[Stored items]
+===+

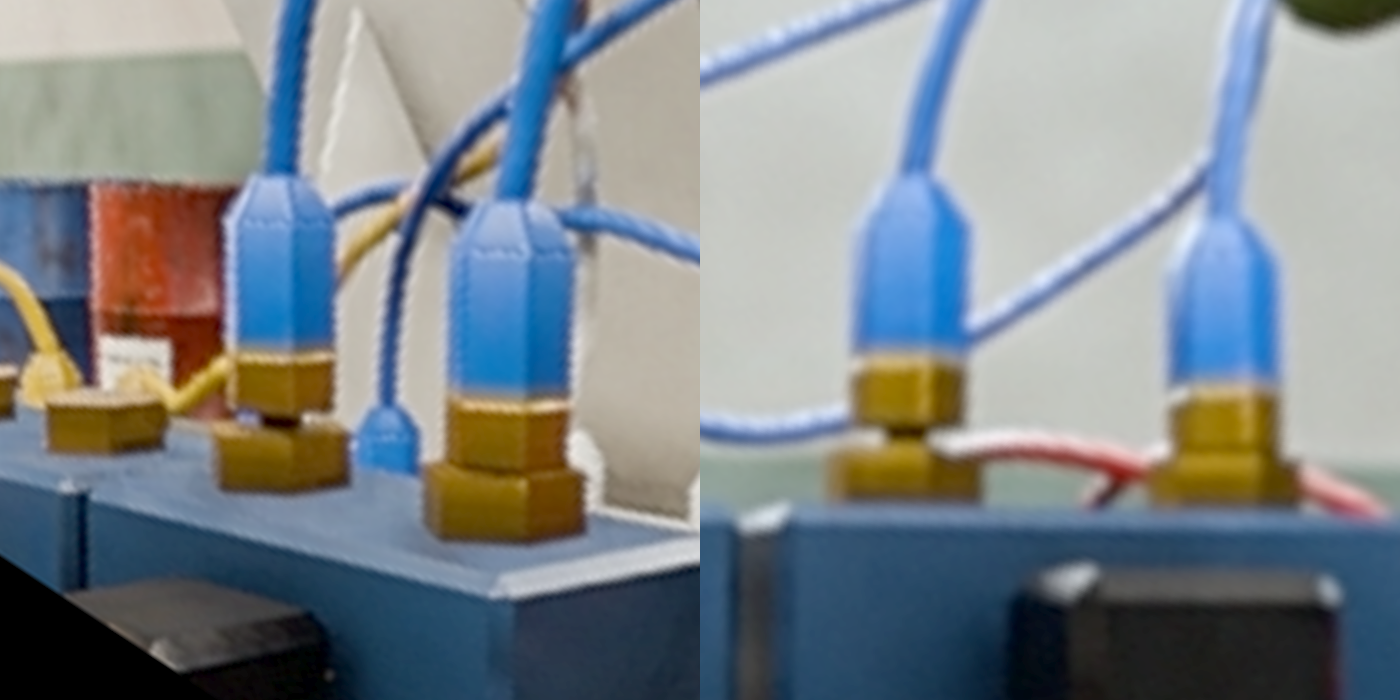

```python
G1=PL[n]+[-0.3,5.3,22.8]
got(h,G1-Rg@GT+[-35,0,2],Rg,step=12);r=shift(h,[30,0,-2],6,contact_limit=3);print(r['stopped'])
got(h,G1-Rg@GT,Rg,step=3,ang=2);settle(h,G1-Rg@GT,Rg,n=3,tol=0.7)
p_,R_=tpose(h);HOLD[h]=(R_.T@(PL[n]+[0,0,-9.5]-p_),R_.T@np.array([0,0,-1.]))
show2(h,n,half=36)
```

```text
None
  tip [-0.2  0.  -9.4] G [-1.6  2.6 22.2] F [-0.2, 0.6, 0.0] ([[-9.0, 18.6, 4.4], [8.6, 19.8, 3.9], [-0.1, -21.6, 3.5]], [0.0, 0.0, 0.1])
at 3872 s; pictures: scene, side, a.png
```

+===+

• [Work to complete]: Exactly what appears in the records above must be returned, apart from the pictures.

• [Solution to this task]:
```python
G1=PL[n]+[-0.3,5.3,22.8]
got(h,G1-Rg@GT+[-35,0,2],Rg,step=12);r=shift(h,[30,0,-2],6,contact_limit=3);print(r['stopped'])
got(h,G1-Rg@GT,Rg,step=3,ang=2);settle(h,G1-Rg@GT,Rg,n=3,tol=0.7)
p_,R_=tpose(h);HOLD[h]=(R_.T@(PL[n]+[0,0,-9.5]-p_),R_.T@np.array([0,0,-1.]))
show2(h,n,half=36)
```

```text
None
  tip [-0.2  0.  -9.4] G [-1.6  2.6 22.2] F [-0.2, 0.6, 0.0] ([[-9.0, 18.6, 4.4], [8.6, 19.8, 3.9], [-0.1, -21.6, 3.5]], [0.0, 0.0, 0.1])
at 3872 s; pictures: scene, side, a.png
```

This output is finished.